P: Dio onnipotente può fare ogni cosa.

D: Può Dio creare qualcosa che non può spostare?

Paradosso 2!

Ovviamente:

Dio non è onnipotente, se non è in grado di creare un tale oggetto (= la possibilità 1)

e

Dio non è onnipotente, se non è in grado di spostarlo (= la possibilità 2).

La “vittima” pare essere inevitabilmente la impotenza

– Dio non è onnipotente! –

ma il contenuto del giudizio appartiene alla contingenza e come tale è sbagliato.

Perché?

Ambedue possibilità suppongono l'esistenza della libertà di Dio alla contingenza.
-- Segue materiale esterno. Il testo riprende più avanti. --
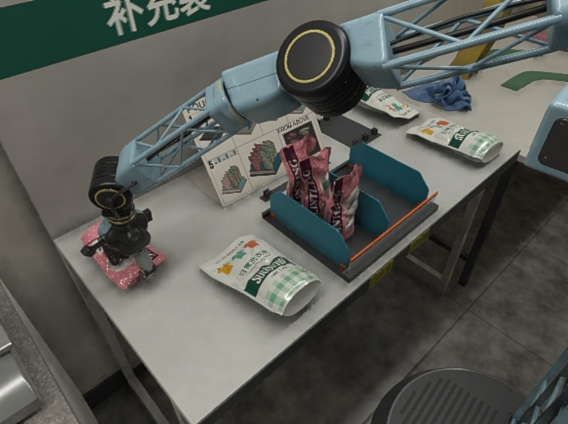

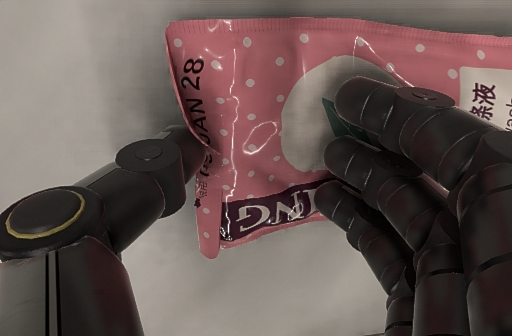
Ma Dio come l'essere necessario non può essere libero nel senso della libertà contingente. Dio ha creato la libertà contingente come l'essere necessario senza la libertà contingente. E Spinosa aveva ragione per quanto riguarda la contingenza: Dio non è libero! Il mondo di necessità non conosce la libertà contingente. Questo è la conseguenza del peccato originale. Ma Spinosa non aveva ragione per quanto riguarda la necessità. La libertà necessaria è un'altra cosa e oppone alla libertà nel senso contingente. La natura divina è molto allontanata da noi. E dobbiamo essere cauti e non parlare mescolando le identità. Potrei in ogni caso sognare della verità necessaria mediante le nozioni “avvenimento” (= ontologico) e “ragionamento” (= mentale) alla relazione d'identità. Ma sognare della libertà necessaria mi pare impossibile. Perché? Solo una risposta è possibile:

Dio è la libertà necessaria sono lo stesso!
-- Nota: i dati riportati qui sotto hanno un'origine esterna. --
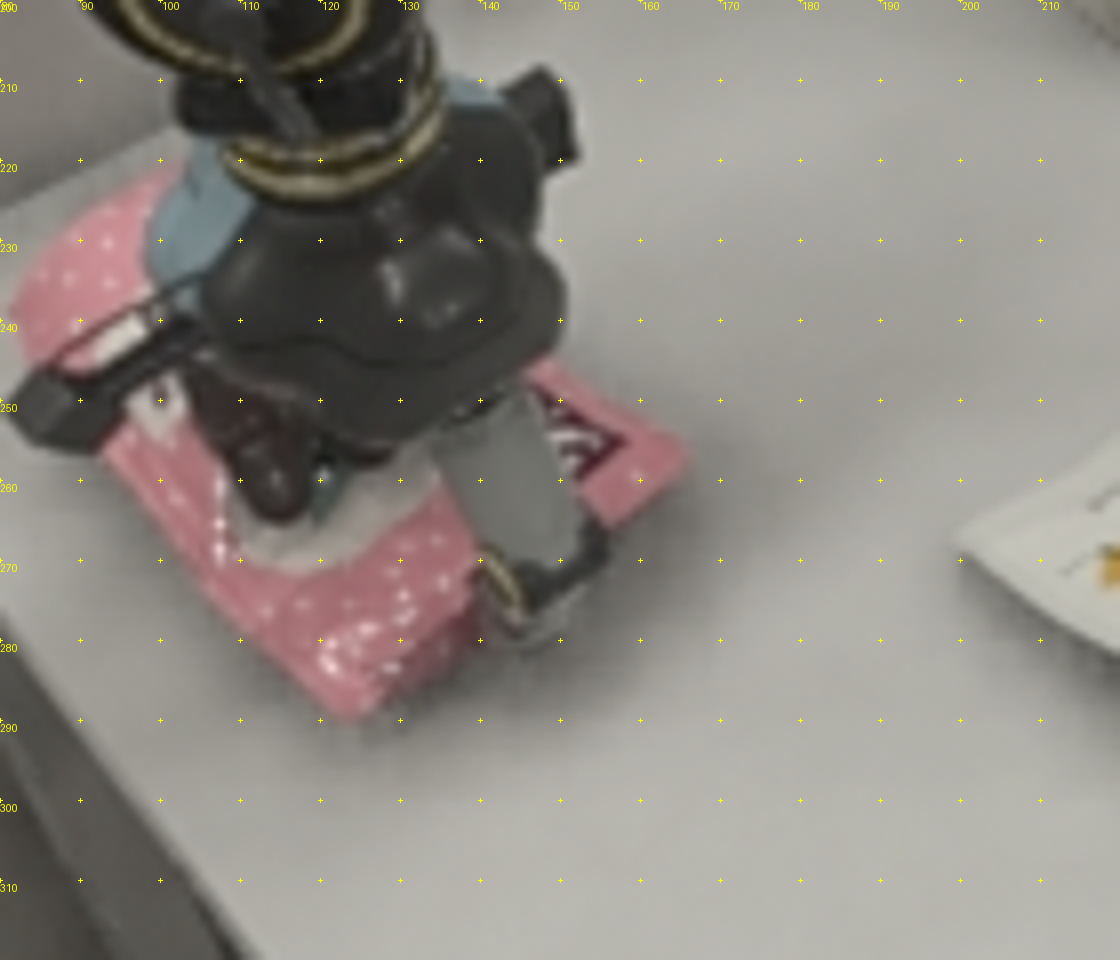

Ritorniamo adesso sul inizio!

Dove è l'abisso tra la contingenza e la necessità? La risposta è semplice: alla logica! Cosa c'è la nozione “verità”? Con che titolo parla contingenza di verità? La verità è ovviamente irraggiungibile nella contingenza senza la condizione del sapere. E quello che “figura” alla contingenza come la “verità” è solo il “fatto”. Non come la capacità di spiegare qualcosa ma solo di descriverla senza la forza probatoria. E solo in tal modo prende il “fatto” il ruolo della verità nel ragionamento alla contingenza. Appena poi tutto sta in ordine. Ma in quel tempo il fatto non tocca l'esistenza di Dio, tocca l'attività dell'uomo. Il ragionamento di Dio è chiaro (= due negazioni della possibilità alla contingenza implicano la terza via mediante la necessità alla logica divina)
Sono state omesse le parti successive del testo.